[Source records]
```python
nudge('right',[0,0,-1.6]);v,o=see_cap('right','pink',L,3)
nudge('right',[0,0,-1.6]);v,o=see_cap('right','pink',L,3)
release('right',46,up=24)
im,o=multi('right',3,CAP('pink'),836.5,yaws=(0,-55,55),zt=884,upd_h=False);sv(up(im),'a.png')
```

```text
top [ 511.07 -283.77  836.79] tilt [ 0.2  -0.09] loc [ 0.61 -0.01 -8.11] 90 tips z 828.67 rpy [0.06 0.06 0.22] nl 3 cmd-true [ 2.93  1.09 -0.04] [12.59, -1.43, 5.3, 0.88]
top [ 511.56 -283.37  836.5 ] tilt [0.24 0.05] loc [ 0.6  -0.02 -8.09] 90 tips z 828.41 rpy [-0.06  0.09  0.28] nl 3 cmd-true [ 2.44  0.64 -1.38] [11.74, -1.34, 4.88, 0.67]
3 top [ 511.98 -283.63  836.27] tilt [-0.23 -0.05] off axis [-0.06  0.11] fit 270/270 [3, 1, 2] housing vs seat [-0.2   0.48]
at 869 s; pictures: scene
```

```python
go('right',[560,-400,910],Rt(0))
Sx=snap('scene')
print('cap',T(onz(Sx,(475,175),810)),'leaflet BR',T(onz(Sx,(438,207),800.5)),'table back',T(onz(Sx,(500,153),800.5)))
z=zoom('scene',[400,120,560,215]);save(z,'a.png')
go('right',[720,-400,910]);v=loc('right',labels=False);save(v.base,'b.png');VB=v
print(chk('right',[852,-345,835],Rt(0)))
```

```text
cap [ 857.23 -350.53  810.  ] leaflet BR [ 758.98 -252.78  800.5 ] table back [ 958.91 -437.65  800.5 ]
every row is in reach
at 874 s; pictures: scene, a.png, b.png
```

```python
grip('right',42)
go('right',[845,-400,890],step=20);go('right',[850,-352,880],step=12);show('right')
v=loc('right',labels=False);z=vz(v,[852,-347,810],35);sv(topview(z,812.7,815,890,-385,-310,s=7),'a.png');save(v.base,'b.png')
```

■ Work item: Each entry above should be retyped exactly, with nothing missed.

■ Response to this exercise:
```python
nudge('right',[0,0,-1.6]);v,o=see_cap('right','pink',L,3)
nudge('right',[0,0,-1.6]);v,o=see_cap('right','pink',L,3)
release('right',46,up=24)
im,o=multi('right',3,CAP('pink'),836.5,yaws=(0,-55,55),zt=884,upd_h=False);sv(up(im),'a.png')
```

```text
top [ 511.07 -283.77  836.79] tilt [ 0.2  -0.09] loc [ 0.61 -0.01 -8.11] 90 tips z 828.67 rpy [0.06 0.06 0.22] nl 3 cmd-true [ 2.93  1.09 -0.04] [12.59, -1.43, 5.3, 0.88]
top [ 511.56 -283.37  836.5 ] tilt [0.24 0.05] loc [ 0.6  -0.02 -8.09] 90 tips z 828.41 rpy [-0.06  0.09  0.28] nl 3 cmd-true [ 2.44  0.64 -1.38] [11.74, -1.34, 4.88, 0.67]
3 top [ 511.98 -283.63  836.27] tilt [-0.23 -0.05] off axis [-0.06  0.11] fit 270/270 [3, 1, 2] housing vs seat [-0.2   0.48]
at 869 s; pictures: scene
```

```python
go('right',[560,-400,910],Rt(0))
Sx=snap('scene')
print('cap',T(onz(Sx,(475,175),810)),'leaflet BR',T(onz(Sx,(438,207),800.5)),'table back',T(onz(Sx,(500,153),800.5)))
z=zoom('scene',[400,120,560,215]);save(z,'a.png')
go('right',[720,-400,910]);v=loc('right',labels=False);save(v.base,'b.png');VB=v
print(chk('right',[852,-345,835],Rt(0)))
```

```text
cap [ 857.23 -350.53  810.  ] leaflet BR [ 758.98 -252.78  800.5 ] table back [ 958.91 -437.65  800.5 ]
every row is in reach
at 874 s; pictures: scene, a.png, b.png
```

```python
grip('right',42)
go('right',[845,-400,890],step=20);go('right',[850,-352,880],step=12);show('right')
v=loc('right',labels=False);z=vz(v,[852,-347,810],35);sv(topview(z,812.7,815,890,-385,-310,s=7),'a.png');save(v.base,'b.png')
```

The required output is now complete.